Chapter 20
In the great tent where Edith and her
fellow villagers slept, Many was safely resting. Bathed and in a
fresh shift, she stirred only to sigh with contentment when Ranulf
laid the slumbering foundling baby beside her. Teodwin had placed
her on a small pallet in the great tent and put screens around her.

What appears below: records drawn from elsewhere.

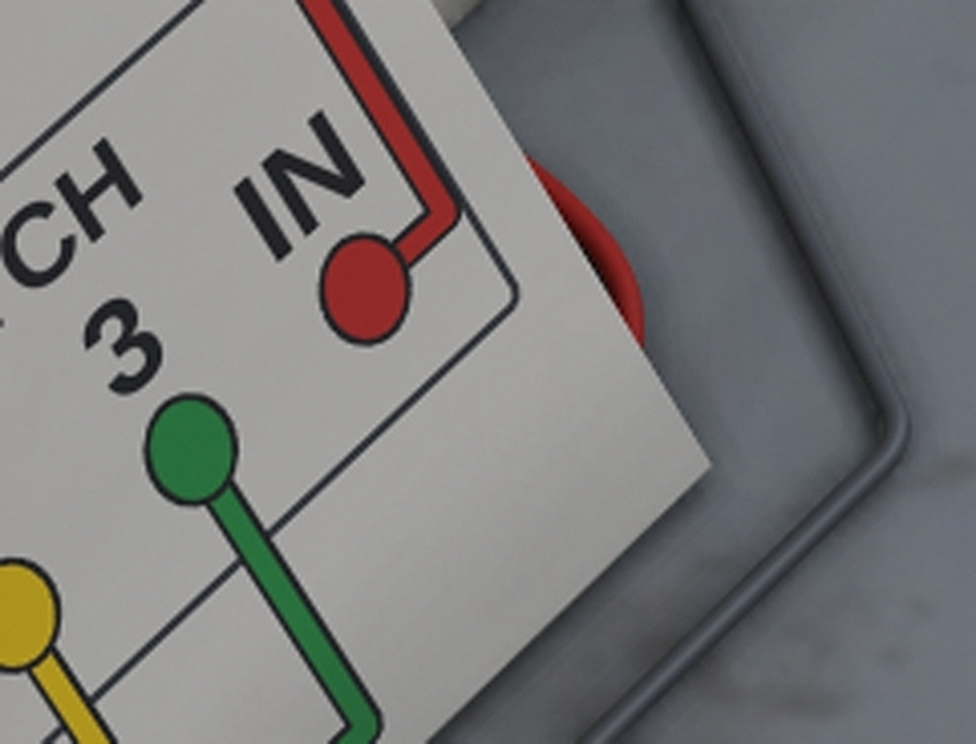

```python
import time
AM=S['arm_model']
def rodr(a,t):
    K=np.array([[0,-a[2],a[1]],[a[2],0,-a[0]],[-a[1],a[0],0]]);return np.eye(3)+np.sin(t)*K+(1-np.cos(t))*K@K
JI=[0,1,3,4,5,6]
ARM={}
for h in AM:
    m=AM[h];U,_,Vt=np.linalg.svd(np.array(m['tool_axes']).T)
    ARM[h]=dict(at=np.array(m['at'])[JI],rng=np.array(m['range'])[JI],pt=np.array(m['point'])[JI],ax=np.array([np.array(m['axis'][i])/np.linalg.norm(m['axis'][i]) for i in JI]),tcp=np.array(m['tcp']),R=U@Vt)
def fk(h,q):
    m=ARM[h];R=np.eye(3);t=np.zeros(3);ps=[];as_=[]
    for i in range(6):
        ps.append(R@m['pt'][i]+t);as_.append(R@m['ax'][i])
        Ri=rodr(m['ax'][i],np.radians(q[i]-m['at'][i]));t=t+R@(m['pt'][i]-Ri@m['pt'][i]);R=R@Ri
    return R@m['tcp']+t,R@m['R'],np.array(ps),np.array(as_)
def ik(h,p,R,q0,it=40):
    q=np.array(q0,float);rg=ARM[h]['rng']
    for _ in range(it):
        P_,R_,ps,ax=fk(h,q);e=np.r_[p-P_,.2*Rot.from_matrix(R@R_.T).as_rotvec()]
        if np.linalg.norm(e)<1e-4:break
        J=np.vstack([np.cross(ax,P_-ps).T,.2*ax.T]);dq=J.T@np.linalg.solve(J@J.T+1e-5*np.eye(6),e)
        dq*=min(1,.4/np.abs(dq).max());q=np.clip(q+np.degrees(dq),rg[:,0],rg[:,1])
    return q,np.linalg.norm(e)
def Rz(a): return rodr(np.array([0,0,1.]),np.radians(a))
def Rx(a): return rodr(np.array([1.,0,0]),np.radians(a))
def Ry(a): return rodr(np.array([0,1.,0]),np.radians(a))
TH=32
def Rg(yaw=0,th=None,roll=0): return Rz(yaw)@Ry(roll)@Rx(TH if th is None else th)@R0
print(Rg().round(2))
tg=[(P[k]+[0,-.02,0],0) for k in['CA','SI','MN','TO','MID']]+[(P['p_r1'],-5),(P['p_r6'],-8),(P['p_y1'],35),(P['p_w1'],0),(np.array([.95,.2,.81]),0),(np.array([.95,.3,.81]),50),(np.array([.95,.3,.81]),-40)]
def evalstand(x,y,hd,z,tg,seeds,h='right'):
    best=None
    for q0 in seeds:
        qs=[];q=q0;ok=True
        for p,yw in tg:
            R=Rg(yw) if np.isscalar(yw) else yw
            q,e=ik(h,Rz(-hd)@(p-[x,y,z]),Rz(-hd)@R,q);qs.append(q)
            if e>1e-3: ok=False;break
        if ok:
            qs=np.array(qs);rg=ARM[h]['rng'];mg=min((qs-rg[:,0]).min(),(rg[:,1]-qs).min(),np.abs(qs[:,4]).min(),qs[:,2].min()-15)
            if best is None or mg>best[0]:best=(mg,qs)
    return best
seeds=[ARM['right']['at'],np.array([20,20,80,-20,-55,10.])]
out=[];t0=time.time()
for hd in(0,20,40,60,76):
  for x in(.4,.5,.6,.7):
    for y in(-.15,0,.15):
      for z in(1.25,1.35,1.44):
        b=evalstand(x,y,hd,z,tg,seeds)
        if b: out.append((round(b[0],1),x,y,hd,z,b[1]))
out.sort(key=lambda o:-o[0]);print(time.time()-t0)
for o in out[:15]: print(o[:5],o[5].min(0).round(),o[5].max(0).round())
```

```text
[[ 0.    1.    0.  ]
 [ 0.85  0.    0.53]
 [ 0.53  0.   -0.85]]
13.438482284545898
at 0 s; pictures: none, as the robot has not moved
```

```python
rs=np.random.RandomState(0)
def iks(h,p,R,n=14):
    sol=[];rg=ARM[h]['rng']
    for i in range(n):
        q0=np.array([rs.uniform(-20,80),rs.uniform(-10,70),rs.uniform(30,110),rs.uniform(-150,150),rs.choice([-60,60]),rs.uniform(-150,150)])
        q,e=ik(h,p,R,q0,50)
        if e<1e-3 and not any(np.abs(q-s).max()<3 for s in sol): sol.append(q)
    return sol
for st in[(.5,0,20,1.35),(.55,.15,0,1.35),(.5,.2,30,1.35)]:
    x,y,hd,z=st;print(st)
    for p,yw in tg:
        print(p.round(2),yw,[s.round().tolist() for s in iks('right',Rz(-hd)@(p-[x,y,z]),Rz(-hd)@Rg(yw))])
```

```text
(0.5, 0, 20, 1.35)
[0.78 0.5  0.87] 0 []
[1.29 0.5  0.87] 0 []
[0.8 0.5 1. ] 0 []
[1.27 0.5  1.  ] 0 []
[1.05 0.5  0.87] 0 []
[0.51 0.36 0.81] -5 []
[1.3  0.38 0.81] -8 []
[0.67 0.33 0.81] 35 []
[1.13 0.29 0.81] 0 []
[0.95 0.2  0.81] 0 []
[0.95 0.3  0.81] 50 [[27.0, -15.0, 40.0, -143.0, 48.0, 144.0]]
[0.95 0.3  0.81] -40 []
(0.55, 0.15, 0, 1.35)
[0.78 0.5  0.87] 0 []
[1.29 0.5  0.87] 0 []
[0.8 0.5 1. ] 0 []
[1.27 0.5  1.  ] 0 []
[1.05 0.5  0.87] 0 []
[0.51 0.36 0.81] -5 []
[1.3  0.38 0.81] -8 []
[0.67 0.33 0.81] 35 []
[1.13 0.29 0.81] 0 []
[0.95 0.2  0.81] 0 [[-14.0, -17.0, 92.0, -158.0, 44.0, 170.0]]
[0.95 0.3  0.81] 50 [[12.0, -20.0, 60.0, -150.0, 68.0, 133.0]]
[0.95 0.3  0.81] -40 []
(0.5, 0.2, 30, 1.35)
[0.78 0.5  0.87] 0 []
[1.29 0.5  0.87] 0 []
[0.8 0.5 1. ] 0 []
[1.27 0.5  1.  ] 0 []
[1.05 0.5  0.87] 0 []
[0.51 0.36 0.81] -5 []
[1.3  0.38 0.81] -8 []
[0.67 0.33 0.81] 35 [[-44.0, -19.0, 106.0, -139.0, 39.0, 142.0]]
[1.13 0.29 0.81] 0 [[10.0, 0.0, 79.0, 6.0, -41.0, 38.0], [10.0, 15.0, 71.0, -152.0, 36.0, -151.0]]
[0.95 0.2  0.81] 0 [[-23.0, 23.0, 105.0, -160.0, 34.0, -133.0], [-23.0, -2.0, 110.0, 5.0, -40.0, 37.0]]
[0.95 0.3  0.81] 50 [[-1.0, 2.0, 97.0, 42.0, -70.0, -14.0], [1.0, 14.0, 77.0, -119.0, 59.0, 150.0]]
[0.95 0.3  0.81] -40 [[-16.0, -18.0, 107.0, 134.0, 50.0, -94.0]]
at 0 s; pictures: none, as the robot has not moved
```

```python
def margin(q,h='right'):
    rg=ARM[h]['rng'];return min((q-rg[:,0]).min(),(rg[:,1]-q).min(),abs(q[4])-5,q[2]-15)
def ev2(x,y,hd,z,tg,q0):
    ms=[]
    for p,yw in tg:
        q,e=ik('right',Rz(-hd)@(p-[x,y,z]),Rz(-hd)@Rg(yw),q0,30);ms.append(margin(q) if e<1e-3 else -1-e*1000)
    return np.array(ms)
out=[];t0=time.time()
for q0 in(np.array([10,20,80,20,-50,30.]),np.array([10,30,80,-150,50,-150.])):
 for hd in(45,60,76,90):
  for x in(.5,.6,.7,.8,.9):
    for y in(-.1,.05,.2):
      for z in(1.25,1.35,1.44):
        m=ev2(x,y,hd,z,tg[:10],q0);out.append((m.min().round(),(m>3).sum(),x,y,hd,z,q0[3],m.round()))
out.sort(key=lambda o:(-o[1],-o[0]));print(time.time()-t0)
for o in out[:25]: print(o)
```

Maria and the youngsters, Mary, Simon, and Gawain, kept trying to
peep at the young woman, and Teodwin had been shooing them away
with his carved walking stick.
“They think it a game,” he told Edith
wearily, “and you are not done yet.” He studied her bedraggled
appearance: the gown with the missing sleeve, her bare feet and
uncombed, drying hair. “You have been summoned tonight to Castle
Fitneyclare. Did you return by way of the woodland
path?”
Startled by the question, Edith nodded.
She had been watching Ranulf watching Many and the baby. He had
called the young mother a witch, but he now stroked her damp hair
quite tenderly. Ranulf, she was coming to recognize, was ever moved
by the plight of others. Had he not saved his page Gawain and been
more than happy to take in Mary and Simon, two peasant children of
no pedigree?
“We came the back way from the church,”
she mouthed to her steward, conscious of Maria hovering close. So
far, Maria had accepted Edith’s hasty story that she and Ranulf had
taken Many’s baby to the church to be baptized. Edith wanted that
story to hold.
“As well you did, and used the back
entrance to return.” Teodwin gestured with his thumb. “Sir Giles is
waiting outside at the front, to escort you.”
“That is for me to do,” said Ranulf,
stalking up behind Teodwin.
Relief poured through Edith, sweet and
golden as honey. On their silent, hasty march from the churchyard,
where they had been forced to keep their eyes on the faint track
and their ears pricked for footpads, she had been afraid. She did
not want Ranulf to think less of her, or worse, despise her, for
not believing as he did. But it seemed that he still cared for and
accepted her.
“She is my prize,” he clarified,
dashing her hopes. He looked her up and down. “A bedraggled one. I
think the gown would be improved by another sleeve, and your
makeshift veil is not at all appealing, my lady.”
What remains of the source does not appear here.